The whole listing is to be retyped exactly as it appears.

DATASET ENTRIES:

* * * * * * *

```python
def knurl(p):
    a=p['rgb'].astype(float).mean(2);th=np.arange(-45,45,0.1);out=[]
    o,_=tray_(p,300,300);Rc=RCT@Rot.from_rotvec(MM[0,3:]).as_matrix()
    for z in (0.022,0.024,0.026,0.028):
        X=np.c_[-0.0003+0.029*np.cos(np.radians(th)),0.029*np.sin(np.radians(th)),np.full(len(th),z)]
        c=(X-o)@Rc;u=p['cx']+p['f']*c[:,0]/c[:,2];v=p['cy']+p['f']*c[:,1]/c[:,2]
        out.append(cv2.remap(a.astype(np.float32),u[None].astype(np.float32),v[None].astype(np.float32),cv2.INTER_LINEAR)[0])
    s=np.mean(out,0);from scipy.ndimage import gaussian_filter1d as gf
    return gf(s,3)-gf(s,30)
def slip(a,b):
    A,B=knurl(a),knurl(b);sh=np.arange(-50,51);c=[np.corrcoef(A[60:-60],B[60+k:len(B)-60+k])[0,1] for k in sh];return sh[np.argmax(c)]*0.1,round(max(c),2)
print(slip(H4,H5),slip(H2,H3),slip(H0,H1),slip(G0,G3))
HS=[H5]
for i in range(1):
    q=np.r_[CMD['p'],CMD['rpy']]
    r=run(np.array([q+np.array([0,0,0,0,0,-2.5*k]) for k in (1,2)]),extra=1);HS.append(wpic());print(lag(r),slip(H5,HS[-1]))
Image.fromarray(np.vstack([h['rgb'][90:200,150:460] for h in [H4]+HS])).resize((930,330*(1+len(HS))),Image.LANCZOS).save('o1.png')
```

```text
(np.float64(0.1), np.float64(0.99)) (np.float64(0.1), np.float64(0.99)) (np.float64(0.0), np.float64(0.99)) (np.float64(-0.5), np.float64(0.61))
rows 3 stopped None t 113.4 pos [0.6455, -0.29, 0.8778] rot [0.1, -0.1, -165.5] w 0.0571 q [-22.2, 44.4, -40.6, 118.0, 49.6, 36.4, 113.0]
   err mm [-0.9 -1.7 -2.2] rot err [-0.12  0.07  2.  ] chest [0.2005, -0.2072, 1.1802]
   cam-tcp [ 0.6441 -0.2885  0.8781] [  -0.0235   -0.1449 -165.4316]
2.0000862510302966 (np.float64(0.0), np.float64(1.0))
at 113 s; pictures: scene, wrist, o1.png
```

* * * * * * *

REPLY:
```python
def knurl(p):
    a=p['rgb'].astype(float).mean(2);th=np.arange(-45,45,0.1);out=[]
    o,_=tray_(p,300,300);Rc=RCT@Rot.from_rotvec(MM[0,3:]).as_matrix()
    for z in (0.022,0.024,0.026,0.028):
        X=np.c_[-0.0003+0.029*np.cos(np.radians(th)),0.029*np.sin(np.radians(th)),np.full(len(th),z)]
        c=(X-o)@Rc;u=p['cx']+p['f']*c[:,0]/c[:,2];v=p['cy']+p['f']*c[:,1]/c[:,2]
        out.append(cv2.remap(a.astype(np.float32),u[None].astype(np.float32),v[None].astype(np.float32),cv2.INTER_LINEAR)[0])
    s=np.mean(out,0);from scipy.ndimage import gaussian_filter1d as gf
    return gf(s,3)-gf(s,30)
def slip(a,b):
    A,B=knurl(a),knurl(b);sh=np.arange(-50,51);c=[np.corrcoef(A[60:-60],B[60+k:len(B)-60+k])[0,1] for k in sh];return sh[np.argmax(c)]*0.1,round(max(c),2)
print(slip(H4,H5),slip(H2,H3),slip(H0,H1),slip(G0,G3))
HS=[H5]
for i in range(1):
    q=np.r_[CMD['p'],CMD['rpy']]
    r=run(np.array([q+np.array([0,0,0,0,0,-2.5*k]) for k in (1,2)]),extra=1);HS.append(wpic());print(lag(r),slip(H5,HS[-1]))
Image.fromarray(np.vstack([h['rgb'][90:200,150:460] for h in [H4]+HS])).resize((930,330*(1+len(HS))),Image.LANCZOS).save('o1.png')
```

```text
(np.float64(0.1), np.float64(0.99)) (np.float64(0.1), np.float64(0.99)) (np.float64(0.0), np.float64(0.99)) (np.float64(-0.5), np.float64(0.61))
rows 3 stopped None t 113.4 pos [0.6455, -0.29, 0.8778] rot [0.1, -0.1, -165.5] w 0.0571 q [-22.2, 44.4, -40.6, 118.0, 49.6, 36.4, 113.0]
   err mm [-0.9 -1.7 -2.2] rot err [-0.12  0.07  2.  ] chest [0.2005, -0.2072, 1.1802]
   cam-tcp [ 0.6441 -0.2885  0.8781] [  -0.0235   -0.1449 -165.4316]
2.0000862510302966 (np.float64(0.0), np.float64(1.0))
at 113 s; pictures: scene, wrist, o1.png
```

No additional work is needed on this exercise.